Doing the right thing…
He could have been one of those folks who believed that violence was the only way to get someone’s attention (we’ve got far too many of those kinds of people even to this day).
He could have encouraged the masses to riot, loot or burn just to make a point.
But he didn’t. Martin Luther King Jr., had the audacity to believe that there was a spark of reason in everyone, even if took a while to emerge.
“Darkness cannot drive out darkness,” he said. “Only light can do that. Hate cannot drive out hate; only love can do that.”
So he persevered, often against seemingly insurmountable odds, and worked to open eyes and hearts and minds to the basic tenet that, as it says in the Declaration of Independence that shaped this country, “all men are created equal.”
As simple as that sounds, it still seems strange that only a few decades ago there were those in this great nation who believed our founding fathers’ declarations were meant but for a select few.
“The time is always right to do what is right,” Dr. King said.
Still, even against the odds he faced, he asserted that “we must develop and maintain the capacity to forgive.”
That forgiveness is still lacking today in so many areas of this world. Scores of battles are over but the war is not yet won.
Given the pockets of hatred that continue to make the headlines, we have to sometimes wonder if the war will ever be over.

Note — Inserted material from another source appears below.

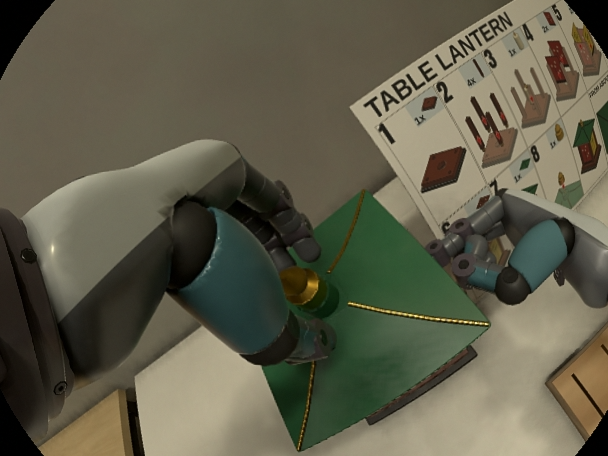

In so many ways, Martin Luther King, Jr., was our Ghandi, believing steadfastly that peaceful protest was the preferred tactic of civil disobedience, the only real way to accomplish parity in life, to get the job done.
“The ultimate measure of a man is not where he stands in moments of comfort and convenience, but where he stands at times of challenge and controversy,” he said. Oh how that applies these days, right?
“Strength does not come from physical capacity,” Mahatma Ghandi extolled. “It comes from an indomitable will.”
Dr. King had the will, and it is up to all of us to learn that the only way to deal with an outstretched hand is to grasp it in love and friendship.
Then, my friends, we shall indeed overcome.